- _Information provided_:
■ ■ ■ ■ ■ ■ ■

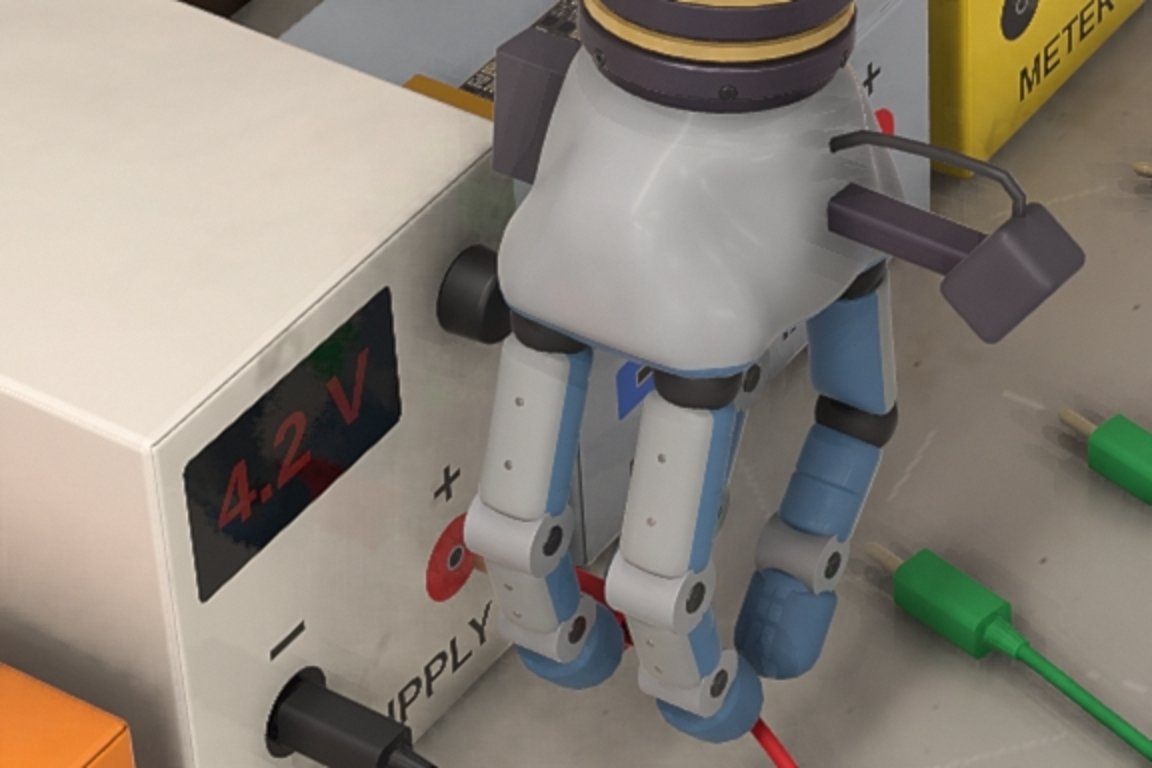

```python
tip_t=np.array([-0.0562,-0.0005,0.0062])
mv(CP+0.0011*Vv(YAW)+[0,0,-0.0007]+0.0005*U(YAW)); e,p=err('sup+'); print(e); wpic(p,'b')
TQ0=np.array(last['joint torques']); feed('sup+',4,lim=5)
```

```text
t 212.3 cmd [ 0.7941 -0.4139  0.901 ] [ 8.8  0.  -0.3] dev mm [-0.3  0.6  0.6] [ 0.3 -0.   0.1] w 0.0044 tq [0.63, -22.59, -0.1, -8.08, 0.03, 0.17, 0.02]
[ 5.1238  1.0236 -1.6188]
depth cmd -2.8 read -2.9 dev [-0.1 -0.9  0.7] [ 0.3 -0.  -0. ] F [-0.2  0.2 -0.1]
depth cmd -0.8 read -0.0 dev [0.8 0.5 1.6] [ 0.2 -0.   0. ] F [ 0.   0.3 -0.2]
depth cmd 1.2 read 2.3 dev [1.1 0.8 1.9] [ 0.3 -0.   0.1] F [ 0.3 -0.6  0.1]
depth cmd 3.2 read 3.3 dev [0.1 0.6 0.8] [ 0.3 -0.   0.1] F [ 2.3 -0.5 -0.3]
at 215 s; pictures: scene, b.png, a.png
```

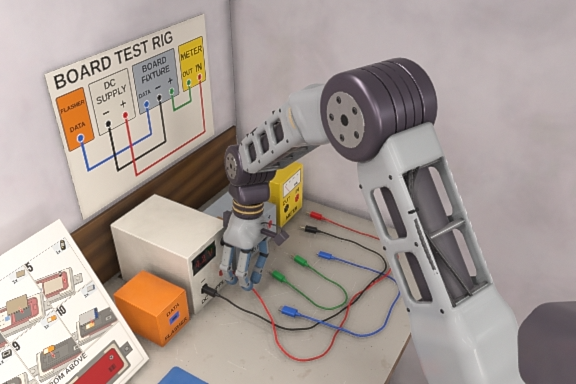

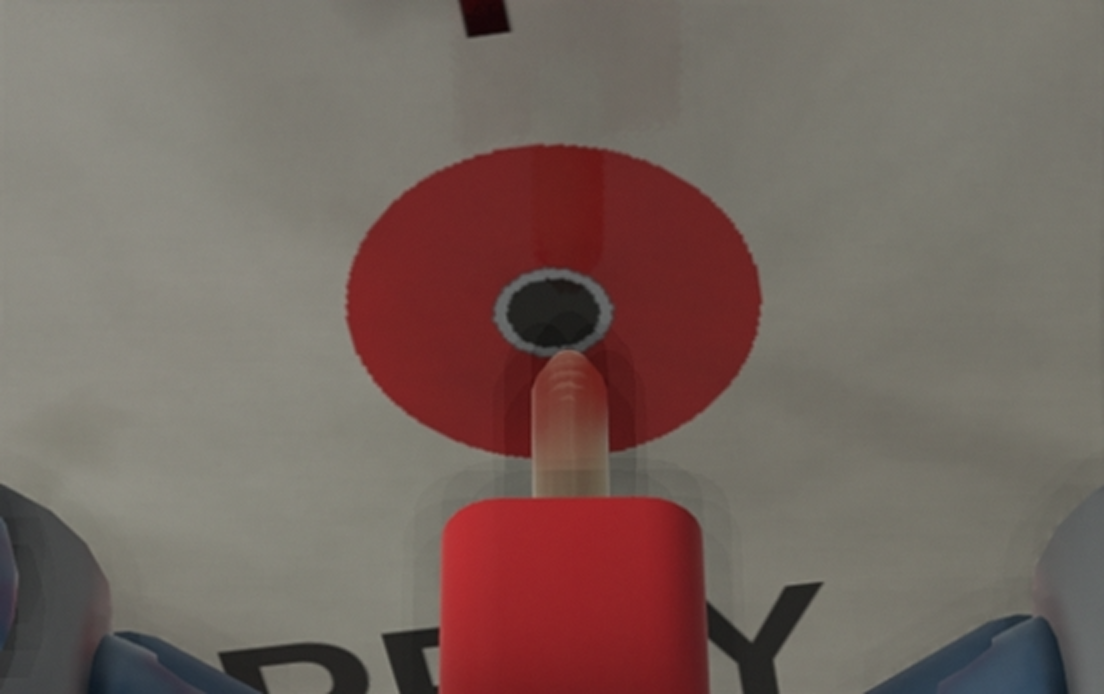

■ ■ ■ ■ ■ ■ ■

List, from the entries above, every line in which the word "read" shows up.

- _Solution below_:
depth cmd -2.8 read -2.9 dev [-0.1 -0.9  0.7] [ 0.3 -0.  -0. ] F [-0.2  0.2 -0.1]
depth cmd -0.8 read -0.0 dev [0.8 0.5 1.6] [ 0.2 -0.   0. ] F [ 0.   0.3 -0.2]
depth cmd 1.2 read 2.3 dev [1.1 0.8 1.9] [ 0.3 -0.   0.1] F [ 0.3 -0.6  0.1]
depth cmd 3.2 read 3.3 dev [0.1 0.6 0.8] [ 0.3 -0.   0.1] F [ 2.3 -0.5 -0.3]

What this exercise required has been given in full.